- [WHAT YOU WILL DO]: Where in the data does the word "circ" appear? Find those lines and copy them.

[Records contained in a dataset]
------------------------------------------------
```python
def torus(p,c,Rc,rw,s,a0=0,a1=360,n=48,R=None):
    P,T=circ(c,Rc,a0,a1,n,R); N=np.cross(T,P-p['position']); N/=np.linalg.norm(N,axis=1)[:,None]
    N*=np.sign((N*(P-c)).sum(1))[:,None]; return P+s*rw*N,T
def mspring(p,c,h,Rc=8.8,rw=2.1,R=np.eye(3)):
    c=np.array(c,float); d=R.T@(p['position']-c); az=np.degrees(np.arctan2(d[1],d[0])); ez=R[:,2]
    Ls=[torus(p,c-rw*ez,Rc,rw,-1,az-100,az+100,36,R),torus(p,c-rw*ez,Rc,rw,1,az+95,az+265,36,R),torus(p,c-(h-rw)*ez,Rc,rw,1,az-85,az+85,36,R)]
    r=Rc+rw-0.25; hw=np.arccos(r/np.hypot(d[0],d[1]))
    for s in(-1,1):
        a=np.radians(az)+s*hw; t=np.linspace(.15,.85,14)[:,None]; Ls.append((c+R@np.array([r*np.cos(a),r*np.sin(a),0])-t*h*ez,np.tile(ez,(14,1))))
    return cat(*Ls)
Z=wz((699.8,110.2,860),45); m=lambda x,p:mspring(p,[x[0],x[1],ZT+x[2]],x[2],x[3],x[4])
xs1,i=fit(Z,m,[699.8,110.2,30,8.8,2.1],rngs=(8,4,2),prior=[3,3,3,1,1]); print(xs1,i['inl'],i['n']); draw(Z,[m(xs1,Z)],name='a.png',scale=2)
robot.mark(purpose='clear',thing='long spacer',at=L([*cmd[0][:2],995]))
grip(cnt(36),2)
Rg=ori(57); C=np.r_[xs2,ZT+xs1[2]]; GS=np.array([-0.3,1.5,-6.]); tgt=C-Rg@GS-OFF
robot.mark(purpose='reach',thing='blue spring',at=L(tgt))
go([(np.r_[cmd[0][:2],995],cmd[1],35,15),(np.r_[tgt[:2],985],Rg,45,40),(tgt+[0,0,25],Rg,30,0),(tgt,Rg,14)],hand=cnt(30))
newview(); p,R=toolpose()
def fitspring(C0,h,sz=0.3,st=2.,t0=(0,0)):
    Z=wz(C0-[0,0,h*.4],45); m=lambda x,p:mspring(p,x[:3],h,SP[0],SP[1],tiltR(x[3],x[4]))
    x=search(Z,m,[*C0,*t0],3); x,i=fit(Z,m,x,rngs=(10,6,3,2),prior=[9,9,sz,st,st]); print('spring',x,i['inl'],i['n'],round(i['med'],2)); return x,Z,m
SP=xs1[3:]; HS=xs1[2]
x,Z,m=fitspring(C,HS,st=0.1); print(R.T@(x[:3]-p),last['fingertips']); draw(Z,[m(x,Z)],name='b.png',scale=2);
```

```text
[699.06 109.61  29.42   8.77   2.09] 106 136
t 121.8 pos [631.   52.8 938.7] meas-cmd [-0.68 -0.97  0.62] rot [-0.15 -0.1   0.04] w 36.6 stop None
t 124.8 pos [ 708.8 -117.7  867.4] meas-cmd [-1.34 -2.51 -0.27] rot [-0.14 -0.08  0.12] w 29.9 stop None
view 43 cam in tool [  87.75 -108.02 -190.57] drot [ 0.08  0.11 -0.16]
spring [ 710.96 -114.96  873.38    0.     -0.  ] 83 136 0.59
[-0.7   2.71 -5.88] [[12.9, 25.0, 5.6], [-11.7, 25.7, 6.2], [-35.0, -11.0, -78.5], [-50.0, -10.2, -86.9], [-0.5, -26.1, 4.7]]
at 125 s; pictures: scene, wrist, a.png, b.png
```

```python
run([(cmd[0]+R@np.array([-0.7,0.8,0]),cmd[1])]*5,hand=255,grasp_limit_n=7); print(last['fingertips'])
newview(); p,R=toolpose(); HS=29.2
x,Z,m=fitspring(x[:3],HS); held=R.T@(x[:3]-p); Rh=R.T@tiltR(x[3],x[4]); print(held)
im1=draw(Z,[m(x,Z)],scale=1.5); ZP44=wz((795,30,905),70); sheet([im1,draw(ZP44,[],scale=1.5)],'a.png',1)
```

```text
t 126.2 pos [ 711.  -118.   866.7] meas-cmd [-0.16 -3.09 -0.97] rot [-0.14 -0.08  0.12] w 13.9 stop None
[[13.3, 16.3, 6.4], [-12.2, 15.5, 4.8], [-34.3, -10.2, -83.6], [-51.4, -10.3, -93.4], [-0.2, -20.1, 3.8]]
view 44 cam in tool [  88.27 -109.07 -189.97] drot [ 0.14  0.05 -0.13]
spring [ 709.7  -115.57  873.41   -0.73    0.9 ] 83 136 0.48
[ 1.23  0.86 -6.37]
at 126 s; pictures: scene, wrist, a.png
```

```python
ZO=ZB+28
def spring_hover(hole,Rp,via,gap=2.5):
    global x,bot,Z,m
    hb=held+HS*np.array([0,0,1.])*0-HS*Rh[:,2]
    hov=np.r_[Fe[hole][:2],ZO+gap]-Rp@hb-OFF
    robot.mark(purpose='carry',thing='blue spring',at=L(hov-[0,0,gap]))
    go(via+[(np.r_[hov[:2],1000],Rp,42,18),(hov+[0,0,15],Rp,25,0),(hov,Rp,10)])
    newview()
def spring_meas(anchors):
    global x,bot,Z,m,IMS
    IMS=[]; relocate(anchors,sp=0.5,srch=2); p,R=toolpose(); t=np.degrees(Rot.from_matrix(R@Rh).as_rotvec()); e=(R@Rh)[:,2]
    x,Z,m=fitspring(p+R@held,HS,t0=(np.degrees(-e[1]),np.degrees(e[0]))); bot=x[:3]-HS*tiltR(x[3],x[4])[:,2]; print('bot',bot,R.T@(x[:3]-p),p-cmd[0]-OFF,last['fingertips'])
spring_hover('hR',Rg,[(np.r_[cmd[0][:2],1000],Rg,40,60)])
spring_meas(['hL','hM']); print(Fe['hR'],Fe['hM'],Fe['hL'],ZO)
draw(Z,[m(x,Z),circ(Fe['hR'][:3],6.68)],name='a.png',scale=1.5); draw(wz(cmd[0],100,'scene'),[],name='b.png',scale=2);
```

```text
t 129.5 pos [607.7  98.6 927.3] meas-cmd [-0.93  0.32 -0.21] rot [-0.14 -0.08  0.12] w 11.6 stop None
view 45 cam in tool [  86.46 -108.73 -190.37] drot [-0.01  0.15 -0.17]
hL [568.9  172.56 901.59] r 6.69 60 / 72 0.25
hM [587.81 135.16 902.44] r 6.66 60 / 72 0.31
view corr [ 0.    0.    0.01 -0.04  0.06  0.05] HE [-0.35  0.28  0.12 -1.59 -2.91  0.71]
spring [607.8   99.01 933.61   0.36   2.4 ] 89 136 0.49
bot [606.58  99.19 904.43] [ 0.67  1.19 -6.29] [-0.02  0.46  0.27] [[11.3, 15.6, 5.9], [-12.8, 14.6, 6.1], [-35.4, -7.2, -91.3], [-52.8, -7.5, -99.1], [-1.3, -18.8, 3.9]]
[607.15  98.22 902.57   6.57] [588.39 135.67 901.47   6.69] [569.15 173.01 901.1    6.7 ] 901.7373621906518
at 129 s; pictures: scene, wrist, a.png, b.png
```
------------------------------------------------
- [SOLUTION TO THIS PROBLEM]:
    P,T=circ(c,Rc,a0,a1,n,R); N=np.cross(T,P-p['position']); N/=np.linalg.norm(N,axis=1)[:,None]
draw(Z,[m(x,Z),circ(Fe['hR'][:3],6.68)],name='a.png',scale=1.5); draw(wz(cmd[0],100,'scene'),[],name='b.png',scale=2);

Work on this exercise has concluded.